A teacher’s New Year’s resolutions for 2023-24
Some of my resolutions sound easy — such as leaving school on time — but for a teacher in this district, they are not.
For most of us, New Year’s resolutions happen at the end of December. Since I’m a high school teacher, I make my resolutions at the end of August.
Every year, around this time, I try to develop one or two goals for the new school year based on areas I’ve identified for personal or professional growth.
In the past, my New Year’s resolutions have included basic things like keeping my workspace organized and not bringing students’ work home.
These may sound easy and obvious, but when you’re an overworked teacher in the Philadelphia School District, sometimes doing something as simple as leaving school on time — not hours after the dismissal bell rings — is hard. But it’s the best way for me to be at my best the next day.

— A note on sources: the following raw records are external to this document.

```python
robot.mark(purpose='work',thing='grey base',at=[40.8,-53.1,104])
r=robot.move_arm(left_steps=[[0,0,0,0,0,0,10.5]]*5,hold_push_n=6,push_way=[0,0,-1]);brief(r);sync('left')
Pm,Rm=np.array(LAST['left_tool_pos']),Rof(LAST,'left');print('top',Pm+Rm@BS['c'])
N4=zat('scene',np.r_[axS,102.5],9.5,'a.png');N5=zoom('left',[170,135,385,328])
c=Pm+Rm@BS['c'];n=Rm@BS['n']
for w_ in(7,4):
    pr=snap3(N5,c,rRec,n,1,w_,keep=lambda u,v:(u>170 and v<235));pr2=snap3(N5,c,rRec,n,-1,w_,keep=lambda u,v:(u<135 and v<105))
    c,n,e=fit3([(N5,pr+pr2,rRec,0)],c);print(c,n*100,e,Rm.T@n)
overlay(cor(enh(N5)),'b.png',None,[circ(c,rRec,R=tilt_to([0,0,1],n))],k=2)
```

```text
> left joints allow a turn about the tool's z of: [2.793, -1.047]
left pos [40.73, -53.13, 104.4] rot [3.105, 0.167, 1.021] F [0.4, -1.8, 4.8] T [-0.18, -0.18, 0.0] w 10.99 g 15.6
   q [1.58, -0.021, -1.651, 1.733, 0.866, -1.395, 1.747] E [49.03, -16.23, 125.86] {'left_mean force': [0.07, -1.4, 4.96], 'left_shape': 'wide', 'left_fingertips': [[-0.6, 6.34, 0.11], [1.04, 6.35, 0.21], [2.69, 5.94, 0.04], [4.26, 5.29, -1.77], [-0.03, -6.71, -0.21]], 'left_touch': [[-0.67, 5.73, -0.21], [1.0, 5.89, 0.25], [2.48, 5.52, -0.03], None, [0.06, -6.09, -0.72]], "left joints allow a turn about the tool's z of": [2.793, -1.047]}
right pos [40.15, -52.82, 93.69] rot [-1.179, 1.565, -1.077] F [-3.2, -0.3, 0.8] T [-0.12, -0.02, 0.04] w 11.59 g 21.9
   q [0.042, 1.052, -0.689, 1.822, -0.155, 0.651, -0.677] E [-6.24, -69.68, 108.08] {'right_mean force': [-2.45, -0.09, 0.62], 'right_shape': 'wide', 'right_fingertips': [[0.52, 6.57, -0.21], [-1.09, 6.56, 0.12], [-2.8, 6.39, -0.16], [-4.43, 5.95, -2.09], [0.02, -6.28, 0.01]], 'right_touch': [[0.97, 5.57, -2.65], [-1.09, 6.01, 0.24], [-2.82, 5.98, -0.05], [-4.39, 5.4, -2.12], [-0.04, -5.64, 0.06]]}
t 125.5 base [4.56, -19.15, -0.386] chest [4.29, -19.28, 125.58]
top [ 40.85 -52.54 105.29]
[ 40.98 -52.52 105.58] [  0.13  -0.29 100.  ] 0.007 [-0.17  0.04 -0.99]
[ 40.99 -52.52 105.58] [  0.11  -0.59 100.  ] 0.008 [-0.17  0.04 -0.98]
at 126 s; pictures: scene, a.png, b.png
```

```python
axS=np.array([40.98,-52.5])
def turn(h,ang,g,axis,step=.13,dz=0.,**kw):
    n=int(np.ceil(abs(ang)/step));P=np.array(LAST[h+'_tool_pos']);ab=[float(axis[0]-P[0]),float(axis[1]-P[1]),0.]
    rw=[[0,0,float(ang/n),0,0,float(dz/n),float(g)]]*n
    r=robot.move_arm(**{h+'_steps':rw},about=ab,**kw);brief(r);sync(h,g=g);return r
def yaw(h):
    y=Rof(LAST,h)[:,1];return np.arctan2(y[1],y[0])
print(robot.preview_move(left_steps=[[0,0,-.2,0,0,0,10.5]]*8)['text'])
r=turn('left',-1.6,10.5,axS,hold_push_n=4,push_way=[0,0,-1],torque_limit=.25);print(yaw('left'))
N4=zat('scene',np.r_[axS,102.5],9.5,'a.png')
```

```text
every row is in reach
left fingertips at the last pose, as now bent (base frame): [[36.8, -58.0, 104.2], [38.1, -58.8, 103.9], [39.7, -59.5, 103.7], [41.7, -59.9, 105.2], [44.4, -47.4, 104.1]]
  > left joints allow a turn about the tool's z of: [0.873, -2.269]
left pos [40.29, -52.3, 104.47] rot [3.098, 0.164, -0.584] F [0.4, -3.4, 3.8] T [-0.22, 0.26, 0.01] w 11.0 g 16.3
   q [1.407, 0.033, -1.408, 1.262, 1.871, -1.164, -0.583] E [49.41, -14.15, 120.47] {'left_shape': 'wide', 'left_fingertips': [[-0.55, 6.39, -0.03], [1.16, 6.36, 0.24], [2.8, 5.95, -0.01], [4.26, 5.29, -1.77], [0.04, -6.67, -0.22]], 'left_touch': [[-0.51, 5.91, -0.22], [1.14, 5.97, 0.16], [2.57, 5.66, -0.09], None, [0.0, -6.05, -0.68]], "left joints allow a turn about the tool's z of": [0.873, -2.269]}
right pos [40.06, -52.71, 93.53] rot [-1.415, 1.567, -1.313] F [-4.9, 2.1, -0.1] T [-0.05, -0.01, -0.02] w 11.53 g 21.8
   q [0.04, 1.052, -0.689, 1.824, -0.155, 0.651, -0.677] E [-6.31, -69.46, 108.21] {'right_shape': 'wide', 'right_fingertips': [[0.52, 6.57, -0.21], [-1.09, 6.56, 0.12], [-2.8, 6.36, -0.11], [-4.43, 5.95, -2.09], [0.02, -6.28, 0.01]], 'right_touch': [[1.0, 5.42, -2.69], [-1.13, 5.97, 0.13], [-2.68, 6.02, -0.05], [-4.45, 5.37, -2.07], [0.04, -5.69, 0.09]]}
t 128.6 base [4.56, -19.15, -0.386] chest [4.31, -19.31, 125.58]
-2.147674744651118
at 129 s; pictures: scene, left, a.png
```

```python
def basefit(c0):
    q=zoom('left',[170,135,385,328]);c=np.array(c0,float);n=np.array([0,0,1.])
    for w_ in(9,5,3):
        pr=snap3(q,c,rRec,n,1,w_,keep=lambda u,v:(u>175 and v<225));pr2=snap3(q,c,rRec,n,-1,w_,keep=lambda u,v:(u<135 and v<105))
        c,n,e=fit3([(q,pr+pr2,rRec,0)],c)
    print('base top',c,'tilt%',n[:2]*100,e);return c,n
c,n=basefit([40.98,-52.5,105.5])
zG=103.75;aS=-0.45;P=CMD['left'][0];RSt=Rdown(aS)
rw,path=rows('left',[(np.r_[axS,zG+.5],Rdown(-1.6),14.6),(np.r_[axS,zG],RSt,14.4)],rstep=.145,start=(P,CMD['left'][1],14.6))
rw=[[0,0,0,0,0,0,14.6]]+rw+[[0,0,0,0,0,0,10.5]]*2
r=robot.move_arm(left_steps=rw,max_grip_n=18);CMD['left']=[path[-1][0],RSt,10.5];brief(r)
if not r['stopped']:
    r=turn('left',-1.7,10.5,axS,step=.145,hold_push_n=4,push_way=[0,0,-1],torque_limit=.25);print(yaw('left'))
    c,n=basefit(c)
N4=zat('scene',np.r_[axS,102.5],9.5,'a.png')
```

But I also try to go beyond the “basic” with my resolutions. Last year, one of my goals was to help my students studying communications to elevate their opinions and voices beyond the walls of our classroom, to help the larger community better understand young people’s thinking and inform policymaking decisions affecting our youth.
We established specific days to record class conversations and publish those episodes on my class podcast, Twitter/X, and Instagram accounts. And we got good feedback, both from educators outside the district and from policymakers; former City Councilmember Helen Gym encouraged her followers on Twitter/X to listen to our podcast, noting we “cover topics big and small with insight and so much heart.”
Now, in 2023, I’m entering my 17th year as a teacher in Philadelphia’s public schools. And this year, my “basic” resolution sounds easy and obvious but isn’t to many teachers I know: eat lunch at least three days a week.
Although the district is currently facing severe teaching shortages, our schools have always felt short-staffed, and I’ve often given up the nonclassroom time I use for preps — also called planning periods — to cover other classes. As a result, I chose to work through lunch and get by on potato chips until dinner.
This isn’t good for me, and it doesn’t set a good example for my students.
This year, my more involved resolution is designed to address the new normal for my students: loss.
Loss is not a new thing for Philly students, especially to those who lost loved ones from COVID-19. This year, many are processing the untimely deaths of classmates, friends, and family members due to gun violence.
I can’t take that loss away. But I can create a comfortable classroom they enjoy being in, to offer a respite from the stress and despair they feel in their lives outside of school.
I started focusing on making adjustments in my classroom last year, adding soft jazz music in the background, lamps for filtered lighting, a combination of real and artificial plants, flexible seating, a faux vintage bookshelf, and exposed brick decorative wallpaper. I framed and displayed some of my students’ artwork, to their surprise and delight.
This school year, I plan to include their input from the very beginning, so they feel like the space belongs to them, too. I will start organizing our classroom as it was arranged when we left for the summer in June, then ask them for their input. The goal is to create a classroom they love to enter. It’s easier to learn in a space that is relaxing.
As I embark on my 17th year of teaching and learning, I enter it with a great deal of anticipation and hope. The goal of my 2023-24 resolutions is to provide my students with a space that is safe and productive, and a teacher who is able to meet their needs.
Stephen Flemming is an English and communications teacher at Martin Luther King High School in Germantown.